Monday, 19 April 2010
Vintage Firearms - The Rigby .275
As I started telling you in the last post I met up with another blogger last weekend: Bambi Basher is a massive military history and firearms buff who I'll be taking my deer management cert. with. He's recently become the latest delighted owner of a rifle made by Rigby of (first Dublin and then) London. I think of myself as the kind of bushwacker who likes his tools to be tools, but made in the 20s or 30s this one is pre Carbon and Fiberglas, so it's stocked in Walnut, and I was surprised how taken with it I was. Svelte in the hand, and older than both of us put together it's obviously been cared for, but bears the marks, scratches, and dings of many adventures. It's chambered in .275 Rigby (7x57mm Mauser) which many of the internets gun nuts seem to regard as a wonder hunting round having a slight edge over the more common .270. Here's a video from last weekend - much more to tell you about my weekend with the him but that'll have to wait.
Cheers
SBW
Sunday, 18 April 2010
When Bloggers Meet
Night Night
SBW
Thursday, 25 March 2010
On This Day 1916: Ishi Died
On the other side of the pond there's an actual date, a day and a time when the last stone age man in North America saw the door close behind him, and breathed his last. His friends put some of his tools in a simple bag by his side, and committed his empty body to the flame. I like to think of his spirit going to the happy hunting ground. Wherever he went, his body turned to ash and his brain went to medical school.
A lot of things flicker to life in my imagination, but very few have consumed me like Saxton Pope's book about his friendship with Ishi the last of the Yahi people - the last north american to live in the stone age - literally a time traveler who came to the 20th century.
A victim of genocide, born on the run from an encroaching culture that was totally alien to the frame of reference he'd have known. Fresh out of options, he turned to face the very thing he'd run from his whole life, and one afternoon bewildered and exhausted Ishi stepped out of the stone age and into the 20th century. He was imprisoned, poked, prodded, and gawped at. Then at last, protected, befriended and given the welcome such a stranger deserves.
None of us can ever know the 'real' Ishi. We can only project the Ishi that we wish for onto his legend, but that probably makes him all the more special. I've read Pope's book several times now. It's not a very well written book, its in the style we might now call 'blogging' (it slips from history, to how-to, to eulogy, to call to adventure), but there's something about it. Something beguiling. I sometimes feel it's the book I'd been waiting to read.

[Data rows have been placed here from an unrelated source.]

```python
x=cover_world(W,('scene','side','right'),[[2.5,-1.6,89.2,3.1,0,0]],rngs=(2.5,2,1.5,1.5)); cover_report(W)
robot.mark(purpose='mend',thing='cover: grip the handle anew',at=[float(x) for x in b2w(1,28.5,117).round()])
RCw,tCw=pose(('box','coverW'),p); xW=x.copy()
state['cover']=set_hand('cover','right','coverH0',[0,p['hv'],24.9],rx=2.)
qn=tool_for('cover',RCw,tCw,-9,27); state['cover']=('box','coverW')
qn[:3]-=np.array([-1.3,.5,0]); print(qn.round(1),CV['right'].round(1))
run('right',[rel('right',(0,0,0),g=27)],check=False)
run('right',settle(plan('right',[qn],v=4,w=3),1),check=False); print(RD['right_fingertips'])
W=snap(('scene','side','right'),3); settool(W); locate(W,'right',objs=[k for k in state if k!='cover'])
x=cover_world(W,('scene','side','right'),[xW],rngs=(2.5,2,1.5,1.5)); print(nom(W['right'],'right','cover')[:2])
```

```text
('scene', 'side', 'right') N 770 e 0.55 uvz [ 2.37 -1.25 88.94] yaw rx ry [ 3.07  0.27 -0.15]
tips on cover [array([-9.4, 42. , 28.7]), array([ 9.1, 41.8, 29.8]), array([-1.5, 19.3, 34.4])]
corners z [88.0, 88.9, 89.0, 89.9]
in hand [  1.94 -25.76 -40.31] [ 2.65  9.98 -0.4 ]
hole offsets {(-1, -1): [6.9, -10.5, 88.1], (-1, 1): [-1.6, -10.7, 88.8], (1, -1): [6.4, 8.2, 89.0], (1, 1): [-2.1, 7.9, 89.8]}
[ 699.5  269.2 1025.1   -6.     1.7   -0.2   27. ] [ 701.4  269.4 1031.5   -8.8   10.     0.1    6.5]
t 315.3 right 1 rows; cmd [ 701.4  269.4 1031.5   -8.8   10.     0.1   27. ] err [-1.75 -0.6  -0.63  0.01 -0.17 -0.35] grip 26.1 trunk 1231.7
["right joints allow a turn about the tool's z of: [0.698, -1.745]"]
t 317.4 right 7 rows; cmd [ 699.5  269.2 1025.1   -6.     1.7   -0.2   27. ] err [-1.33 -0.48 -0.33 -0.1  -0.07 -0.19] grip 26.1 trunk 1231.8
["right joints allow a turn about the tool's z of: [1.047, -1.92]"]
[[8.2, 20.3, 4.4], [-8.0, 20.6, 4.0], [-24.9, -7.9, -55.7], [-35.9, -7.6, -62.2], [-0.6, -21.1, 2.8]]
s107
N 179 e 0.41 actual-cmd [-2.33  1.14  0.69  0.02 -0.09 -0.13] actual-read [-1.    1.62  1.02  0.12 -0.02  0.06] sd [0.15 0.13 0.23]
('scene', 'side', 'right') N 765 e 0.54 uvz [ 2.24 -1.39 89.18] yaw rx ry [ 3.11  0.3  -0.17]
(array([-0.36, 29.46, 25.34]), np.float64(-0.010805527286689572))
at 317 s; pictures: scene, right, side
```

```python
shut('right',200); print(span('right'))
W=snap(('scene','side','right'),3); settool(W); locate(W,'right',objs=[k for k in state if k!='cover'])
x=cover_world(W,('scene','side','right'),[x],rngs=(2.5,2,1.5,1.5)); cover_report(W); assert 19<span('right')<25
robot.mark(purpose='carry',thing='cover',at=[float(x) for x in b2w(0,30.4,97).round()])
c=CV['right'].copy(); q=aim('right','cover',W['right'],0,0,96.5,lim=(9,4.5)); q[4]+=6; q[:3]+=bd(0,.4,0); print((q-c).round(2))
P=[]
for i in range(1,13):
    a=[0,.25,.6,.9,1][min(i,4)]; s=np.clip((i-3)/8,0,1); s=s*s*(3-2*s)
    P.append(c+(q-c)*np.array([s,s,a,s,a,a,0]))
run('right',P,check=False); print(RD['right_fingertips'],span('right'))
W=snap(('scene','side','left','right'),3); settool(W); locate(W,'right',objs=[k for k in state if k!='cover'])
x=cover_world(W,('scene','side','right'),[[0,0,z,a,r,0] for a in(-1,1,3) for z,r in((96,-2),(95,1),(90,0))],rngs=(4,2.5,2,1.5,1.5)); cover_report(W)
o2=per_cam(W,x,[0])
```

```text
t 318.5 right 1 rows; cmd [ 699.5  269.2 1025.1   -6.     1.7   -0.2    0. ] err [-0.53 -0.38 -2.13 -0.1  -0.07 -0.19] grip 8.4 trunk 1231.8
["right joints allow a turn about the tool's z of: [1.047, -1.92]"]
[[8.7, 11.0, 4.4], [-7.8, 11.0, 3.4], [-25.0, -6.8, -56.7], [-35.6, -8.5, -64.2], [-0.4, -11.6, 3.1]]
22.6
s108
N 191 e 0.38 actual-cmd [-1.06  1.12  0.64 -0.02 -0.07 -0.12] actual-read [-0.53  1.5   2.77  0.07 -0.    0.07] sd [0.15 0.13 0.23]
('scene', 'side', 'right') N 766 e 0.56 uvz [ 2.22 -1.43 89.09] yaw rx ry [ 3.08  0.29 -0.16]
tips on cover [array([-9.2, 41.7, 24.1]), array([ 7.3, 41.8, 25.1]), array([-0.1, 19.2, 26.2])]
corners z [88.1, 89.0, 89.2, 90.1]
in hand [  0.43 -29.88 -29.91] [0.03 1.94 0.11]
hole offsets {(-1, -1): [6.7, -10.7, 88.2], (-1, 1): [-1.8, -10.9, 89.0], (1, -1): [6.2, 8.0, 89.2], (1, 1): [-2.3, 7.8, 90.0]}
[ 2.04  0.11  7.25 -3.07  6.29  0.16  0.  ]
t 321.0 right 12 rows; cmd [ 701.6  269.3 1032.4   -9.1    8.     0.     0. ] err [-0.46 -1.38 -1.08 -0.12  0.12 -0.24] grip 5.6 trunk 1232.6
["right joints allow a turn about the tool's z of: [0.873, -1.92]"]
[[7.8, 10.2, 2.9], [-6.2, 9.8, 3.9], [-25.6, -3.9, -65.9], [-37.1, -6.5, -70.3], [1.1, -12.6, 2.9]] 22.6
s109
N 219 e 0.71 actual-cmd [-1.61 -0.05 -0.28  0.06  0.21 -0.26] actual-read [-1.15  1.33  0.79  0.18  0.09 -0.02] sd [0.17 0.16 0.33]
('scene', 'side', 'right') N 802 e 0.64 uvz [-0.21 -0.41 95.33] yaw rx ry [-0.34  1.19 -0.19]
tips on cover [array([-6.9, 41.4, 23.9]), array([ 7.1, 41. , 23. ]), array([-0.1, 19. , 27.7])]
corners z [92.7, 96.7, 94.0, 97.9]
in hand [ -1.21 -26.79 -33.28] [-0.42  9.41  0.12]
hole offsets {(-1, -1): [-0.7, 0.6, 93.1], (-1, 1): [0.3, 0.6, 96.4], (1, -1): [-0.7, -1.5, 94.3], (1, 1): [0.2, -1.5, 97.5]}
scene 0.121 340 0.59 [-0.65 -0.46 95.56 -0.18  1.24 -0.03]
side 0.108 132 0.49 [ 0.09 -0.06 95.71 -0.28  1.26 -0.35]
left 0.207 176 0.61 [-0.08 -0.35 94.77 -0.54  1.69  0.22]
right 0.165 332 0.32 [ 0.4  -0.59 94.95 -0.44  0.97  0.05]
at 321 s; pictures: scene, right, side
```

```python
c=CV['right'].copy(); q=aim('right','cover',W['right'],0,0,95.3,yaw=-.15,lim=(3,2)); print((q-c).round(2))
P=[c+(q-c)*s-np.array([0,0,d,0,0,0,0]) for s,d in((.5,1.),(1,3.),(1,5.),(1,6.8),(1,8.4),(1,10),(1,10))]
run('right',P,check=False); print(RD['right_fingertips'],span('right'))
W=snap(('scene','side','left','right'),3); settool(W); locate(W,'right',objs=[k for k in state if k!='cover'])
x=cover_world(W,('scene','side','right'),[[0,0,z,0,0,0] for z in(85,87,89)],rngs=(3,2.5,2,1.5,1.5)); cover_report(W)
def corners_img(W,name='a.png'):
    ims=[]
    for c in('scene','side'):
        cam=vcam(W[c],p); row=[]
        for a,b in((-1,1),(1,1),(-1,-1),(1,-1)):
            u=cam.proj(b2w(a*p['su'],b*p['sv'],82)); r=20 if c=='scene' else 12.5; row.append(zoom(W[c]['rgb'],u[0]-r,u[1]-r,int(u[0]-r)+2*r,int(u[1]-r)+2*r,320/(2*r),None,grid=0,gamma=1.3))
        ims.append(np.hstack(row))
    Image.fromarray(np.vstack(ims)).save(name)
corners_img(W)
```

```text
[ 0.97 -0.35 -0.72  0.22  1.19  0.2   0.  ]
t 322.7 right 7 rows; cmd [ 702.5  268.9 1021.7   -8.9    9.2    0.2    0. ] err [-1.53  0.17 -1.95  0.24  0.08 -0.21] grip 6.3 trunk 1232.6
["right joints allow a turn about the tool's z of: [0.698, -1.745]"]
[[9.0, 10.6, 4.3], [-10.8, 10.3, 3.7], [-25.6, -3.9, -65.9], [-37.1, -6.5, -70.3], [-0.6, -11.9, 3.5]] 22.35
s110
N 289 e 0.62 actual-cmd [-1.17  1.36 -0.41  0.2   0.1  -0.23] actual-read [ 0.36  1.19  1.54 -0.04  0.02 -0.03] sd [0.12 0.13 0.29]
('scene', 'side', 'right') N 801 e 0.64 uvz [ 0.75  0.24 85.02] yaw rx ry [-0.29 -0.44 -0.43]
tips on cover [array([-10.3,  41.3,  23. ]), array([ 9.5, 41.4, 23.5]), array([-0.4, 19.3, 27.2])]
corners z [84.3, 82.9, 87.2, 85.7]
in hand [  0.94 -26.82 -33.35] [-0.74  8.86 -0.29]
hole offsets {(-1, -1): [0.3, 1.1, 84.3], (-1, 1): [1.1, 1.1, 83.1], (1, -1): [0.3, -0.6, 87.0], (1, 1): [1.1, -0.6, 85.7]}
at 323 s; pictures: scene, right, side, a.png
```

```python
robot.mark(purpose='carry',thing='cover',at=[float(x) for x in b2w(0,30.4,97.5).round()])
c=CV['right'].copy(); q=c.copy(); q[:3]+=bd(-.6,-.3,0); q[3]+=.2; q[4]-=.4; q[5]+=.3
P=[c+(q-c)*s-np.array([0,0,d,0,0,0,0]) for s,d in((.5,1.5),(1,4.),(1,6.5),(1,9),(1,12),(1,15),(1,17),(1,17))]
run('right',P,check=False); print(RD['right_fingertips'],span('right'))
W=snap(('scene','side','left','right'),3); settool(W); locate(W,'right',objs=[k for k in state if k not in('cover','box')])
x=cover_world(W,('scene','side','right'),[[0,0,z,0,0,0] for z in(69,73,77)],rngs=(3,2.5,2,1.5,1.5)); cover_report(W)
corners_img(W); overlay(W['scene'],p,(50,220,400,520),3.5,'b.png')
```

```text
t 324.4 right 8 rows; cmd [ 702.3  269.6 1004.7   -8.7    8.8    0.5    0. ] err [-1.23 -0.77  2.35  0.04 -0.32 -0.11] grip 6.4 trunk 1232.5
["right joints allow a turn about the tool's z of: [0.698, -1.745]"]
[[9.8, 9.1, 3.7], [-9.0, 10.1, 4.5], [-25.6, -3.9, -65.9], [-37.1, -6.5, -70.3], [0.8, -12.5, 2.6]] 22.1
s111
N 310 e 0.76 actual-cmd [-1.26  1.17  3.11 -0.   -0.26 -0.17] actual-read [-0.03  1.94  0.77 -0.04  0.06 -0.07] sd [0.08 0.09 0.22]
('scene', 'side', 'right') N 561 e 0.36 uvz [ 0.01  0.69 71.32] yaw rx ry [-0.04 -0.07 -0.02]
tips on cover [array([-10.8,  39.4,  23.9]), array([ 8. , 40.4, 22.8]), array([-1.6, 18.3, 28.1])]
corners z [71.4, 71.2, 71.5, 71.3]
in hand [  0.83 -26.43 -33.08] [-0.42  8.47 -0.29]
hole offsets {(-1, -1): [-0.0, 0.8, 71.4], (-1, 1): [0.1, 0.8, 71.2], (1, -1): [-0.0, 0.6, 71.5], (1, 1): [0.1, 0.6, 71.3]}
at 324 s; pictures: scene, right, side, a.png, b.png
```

Pope and Ishi's friendship is a reflecting pool can I see myself in, and if you ever played at Robin Hood with two sticks and a shoelace you too may hear the call Pope was so compelled by.
At the end, against the express wishes of those who knew and cared for him, his brain was taken to medical school with what intent we can only speculate. Ishi's legacy hasn't come from that bag of cells and inanimate neural pathways, it's come from the fire he lit in the hearts and minds of Dr Saxton Pope and Art Young.
If I couldn't have my hearts desire and become more like Ishi, I'd settle for being more like Saxton Pope and consider it a life well spent.
PS: "Ishi felt Western society was essentially silly - the only things that impressed him were matches and glue,"
A bit more about Ishi
Friday, 5 March 2010
BER-DOING!!!!
That we should be all so lucky this weekend
your pal
The Bushwacker
Monday, 1 March 2010
Spinning: A Yarn With An Urban Fly Guy
Some lesser known species of ‘trout bum’ found in the mud
A long-time ago another blogger had given me my first lesson on the fly, we’d stalked wild trout inside the M25 (the orbital road that encircles London), a summers day in the garden of england, a delightful afternoon spent on the banks once fished by Dickens, out in the further reaches of the ‘burbs but still technically within the city.
Defeated but not disheartened, we retreated to The Birds Nest to plot further adventures, where our arrival was celebrated by another group of builders.